15 luglio 2016 | International Solidarity Movment, al-Khalil team | Hebron, Palestina occupata
Il 15 luglio 2016, una protesta pacifica con sit-in per chiedere l’apertura delle scale Qurtuba nella zona occupata di al-Khalil (Hebron) realizzata dai palestinesi come pure da attivisti israeliani e internazionali, è stata violentemente interrotta dalle forze israeliane, lasciando un bambino palestinese ferito e 4 attivisti arrestati.

Pacifico sit-in di protesta
Il sit-in pacifico di protesta è stato organizzato da Youth Against Settlements in coordinamento con le famiglie che si vedono negato l’accesso alle loro case attraverso le scale Qurtuba. Le scale sono state chiuse dal 1 ° novembre 2015, quando l’intera area di Tel Rumeida e la piccola striscia di Shuhada Street ancora accessibile ai pedoni palestinesi, è stata dichiarata zona militare chiusa (CMZ). Nonostante la sospensione della zona militare chiusa il 14 maggio 2016, molte restrizioni che si applicano ai soli residenti palestinesi, restano in vigore.

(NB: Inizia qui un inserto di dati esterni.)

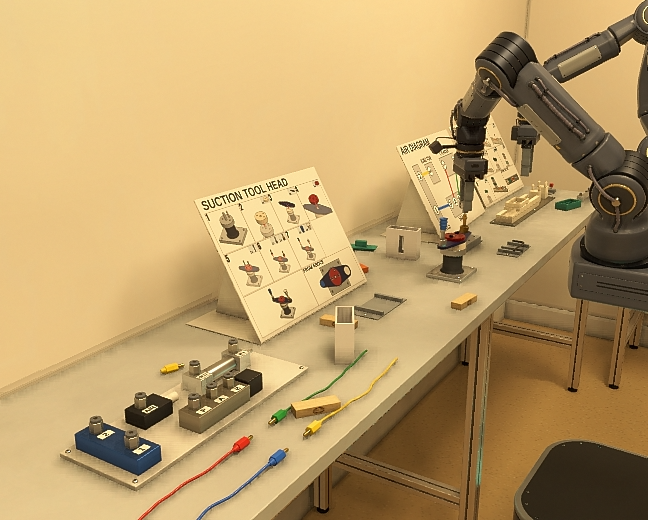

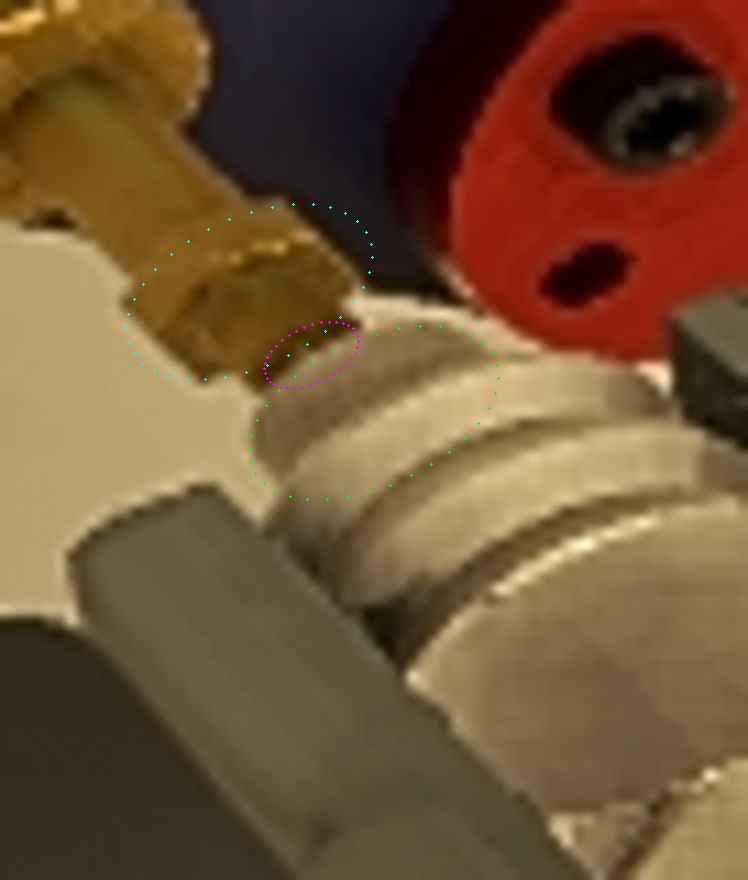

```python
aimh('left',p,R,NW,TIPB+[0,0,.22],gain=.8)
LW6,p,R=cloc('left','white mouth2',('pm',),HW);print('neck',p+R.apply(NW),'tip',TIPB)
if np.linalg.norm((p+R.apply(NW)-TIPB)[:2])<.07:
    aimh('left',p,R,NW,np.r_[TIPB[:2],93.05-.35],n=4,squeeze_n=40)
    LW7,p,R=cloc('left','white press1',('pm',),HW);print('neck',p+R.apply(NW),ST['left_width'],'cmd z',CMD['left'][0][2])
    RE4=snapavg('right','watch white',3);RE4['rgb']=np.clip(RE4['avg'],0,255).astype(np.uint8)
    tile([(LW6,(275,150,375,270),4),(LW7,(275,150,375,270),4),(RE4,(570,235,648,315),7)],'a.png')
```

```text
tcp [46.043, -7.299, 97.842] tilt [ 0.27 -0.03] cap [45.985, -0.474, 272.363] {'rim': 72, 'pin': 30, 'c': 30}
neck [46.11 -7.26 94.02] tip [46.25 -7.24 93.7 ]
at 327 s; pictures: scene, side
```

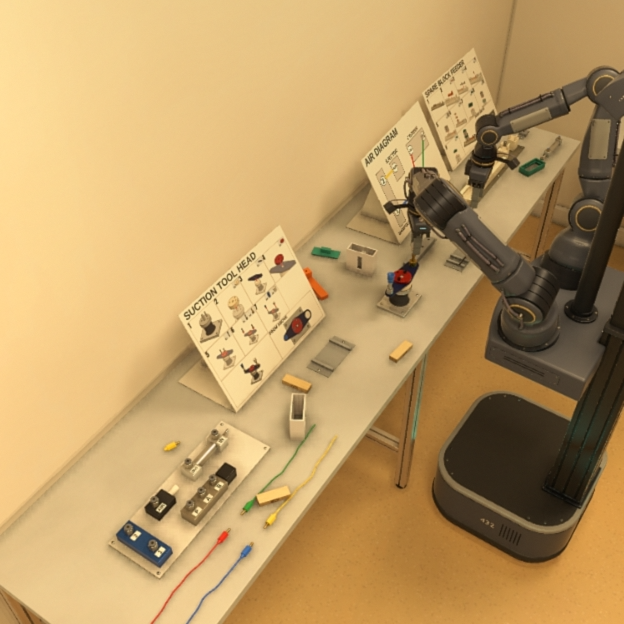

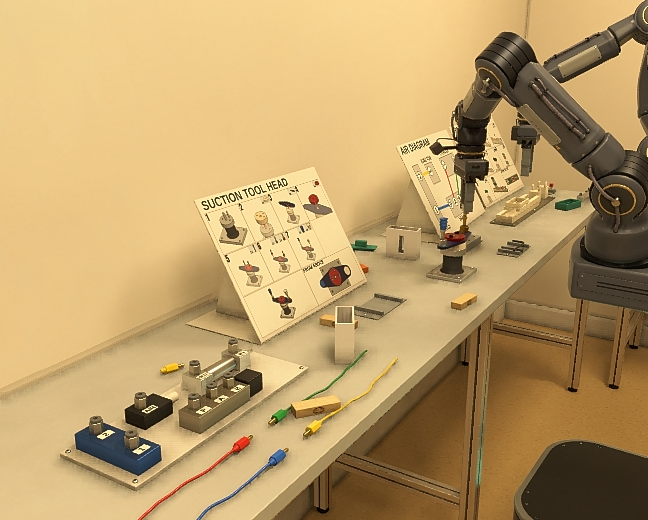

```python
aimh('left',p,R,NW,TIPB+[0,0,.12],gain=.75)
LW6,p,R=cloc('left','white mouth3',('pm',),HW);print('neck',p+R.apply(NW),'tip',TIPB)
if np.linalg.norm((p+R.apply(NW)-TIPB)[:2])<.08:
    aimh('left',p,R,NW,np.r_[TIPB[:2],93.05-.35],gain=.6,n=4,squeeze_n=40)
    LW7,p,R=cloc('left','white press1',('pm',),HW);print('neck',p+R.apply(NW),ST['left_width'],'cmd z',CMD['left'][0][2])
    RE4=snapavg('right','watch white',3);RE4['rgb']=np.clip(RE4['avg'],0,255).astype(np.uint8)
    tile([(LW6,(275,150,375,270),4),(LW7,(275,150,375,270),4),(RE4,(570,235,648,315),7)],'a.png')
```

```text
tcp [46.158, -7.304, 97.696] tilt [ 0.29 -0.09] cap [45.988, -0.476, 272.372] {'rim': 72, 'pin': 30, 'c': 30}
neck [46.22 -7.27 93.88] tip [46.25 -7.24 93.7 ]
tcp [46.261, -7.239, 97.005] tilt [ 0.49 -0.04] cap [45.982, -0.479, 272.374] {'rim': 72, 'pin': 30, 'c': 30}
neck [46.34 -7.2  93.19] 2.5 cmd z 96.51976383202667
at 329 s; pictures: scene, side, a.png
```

Quando attivisti israeliani di Ta’ayush hanno sfidato questa chiusura e hanno chiesto che il passaggio sia implementato in modo paritario quindi non solo per i coloni, che sono liberi di usare le scale quando e come vogliono, senza mai nemmeno essere fermato – più soldati e coloni si sono riuniti . Questa chiusura costituisce evidentemente una punizione collettiva illegale ed è una misura di apartheid – in quanto si applica esclusivamente ai palestinesi, ma non ai coloni o ai soldati israeliani. Il criterio decisivo se le scale sono considerate una CMZ per quella persona specifica, è basato esclusivamente sull’etnia.
Dopo pochi minuti, le forze israeliane hanno ordinato agli attivisti palestinesi e internazionali tranquillamente seduti sul lato di Shuhada Street vicino alle scale Qurtuba di lasciare la zona. Le forze israeliane hanno quindi ordinato a tutti di lasciare, affermando che sono dei non residenti, mentre al colono infame e violento Ofer, che vive nell’illegale Kiryat Arba, alla periferia di al-Khalil, è stato permesso di filmare e provocare i manifestanti pacifici, come è stato permesso anche alla infame colona Tzippi, di sesso femminile.

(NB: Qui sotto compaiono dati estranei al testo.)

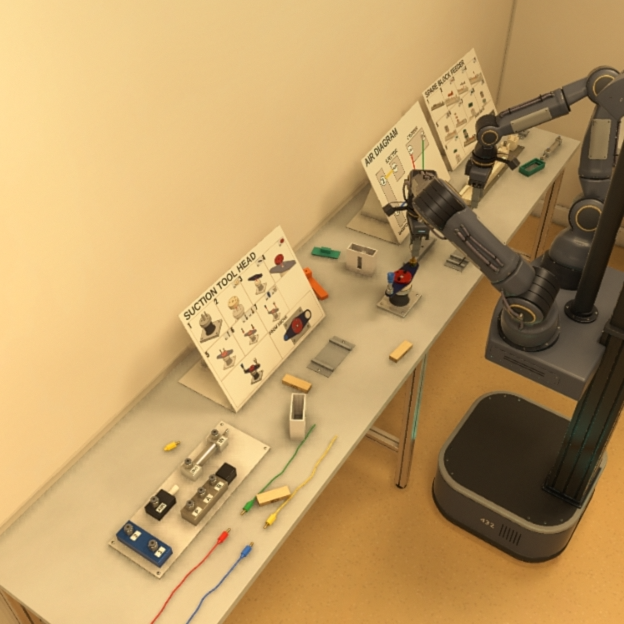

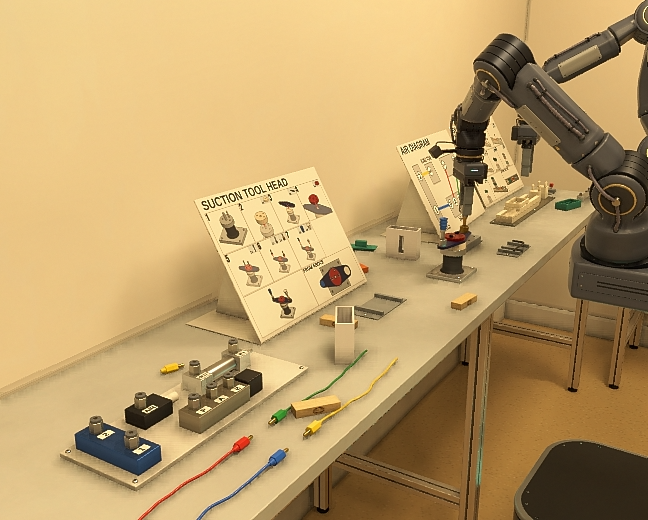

Le forze israeliane, alla fine, hanno portato un ordine di CMZ non solo per le scale Qurtuba, ma per l’intera Shuhada Street e il quartiere Tel Rumeida. Se questo significa un ritorno alla disumanizzazione dei palestinesi che in precedenza durante la CMZ sono stati degradati a mero numero, è ancora da vedere.

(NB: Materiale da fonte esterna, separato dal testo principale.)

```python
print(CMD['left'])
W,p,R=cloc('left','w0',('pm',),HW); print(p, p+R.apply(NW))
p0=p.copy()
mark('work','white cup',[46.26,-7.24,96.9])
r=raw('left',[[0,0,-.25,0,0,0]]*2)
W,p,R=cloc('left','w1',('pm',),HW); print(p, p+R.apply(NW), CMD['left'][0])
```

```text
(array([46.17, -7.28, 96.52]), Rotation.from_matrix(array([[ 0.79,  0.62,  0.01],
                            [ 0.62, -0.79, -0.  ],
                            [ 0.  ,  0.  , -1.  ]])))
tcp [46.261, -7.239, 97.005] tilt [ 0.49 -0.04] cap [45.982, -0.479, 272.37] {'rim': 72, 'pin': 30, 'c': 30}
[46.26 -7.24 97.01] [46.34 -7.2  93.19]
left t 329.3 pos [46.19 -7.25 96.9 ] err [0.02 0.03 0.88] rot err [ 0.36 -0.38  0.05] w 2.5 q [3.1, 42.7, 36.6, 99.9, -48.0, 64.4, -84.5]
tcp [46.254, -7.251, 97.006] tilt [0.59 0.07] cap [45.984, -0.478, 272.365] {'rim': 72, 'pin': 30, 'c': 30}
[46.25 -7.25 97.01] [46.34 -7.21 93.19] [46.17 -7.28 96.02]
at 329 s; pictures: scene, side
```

Mappa dell’ordine di zona militare chiusa Photo: Youth Against Settlements
Alla fine, le forze israeliane hanno violentemente e aggressivamente arrestato 4 degli attivisti israeliani, con violenza tirandoli e trascinandoli fuori dall’interno di una casa palestinese. Durante questo arresto violento, le forze israeliane hanno schiacciato un bambino di dieci anni, tra il muro e una porta di metallo, e lo hanno lasciato andare solo dopo aver arrestato gli attivisti israeliani. Il ragazzo, Marwan Sharabati, ora soffre di dolori alla gamba, e al momento non è in grado di camminare normalmente, ma solo zoppicando.

Il ferito di 10 anni
Questo è solo un altro esempio dell’impunità di Israele per la violenza e le continue violazioni del diritto internazionale umanitario e dei diritti umani. Mentre pubblicamente sostengono che stanno facilitando il movimento dei palestinesi durante il mese sacro del Ramadan, il governo israeliano e le forze israeliane stanno invece facendo tutto il possibile per esacerbare non solo la libertà palestinese di movimento, ma continuano a negare i diritti dei palestinesi su larga scala.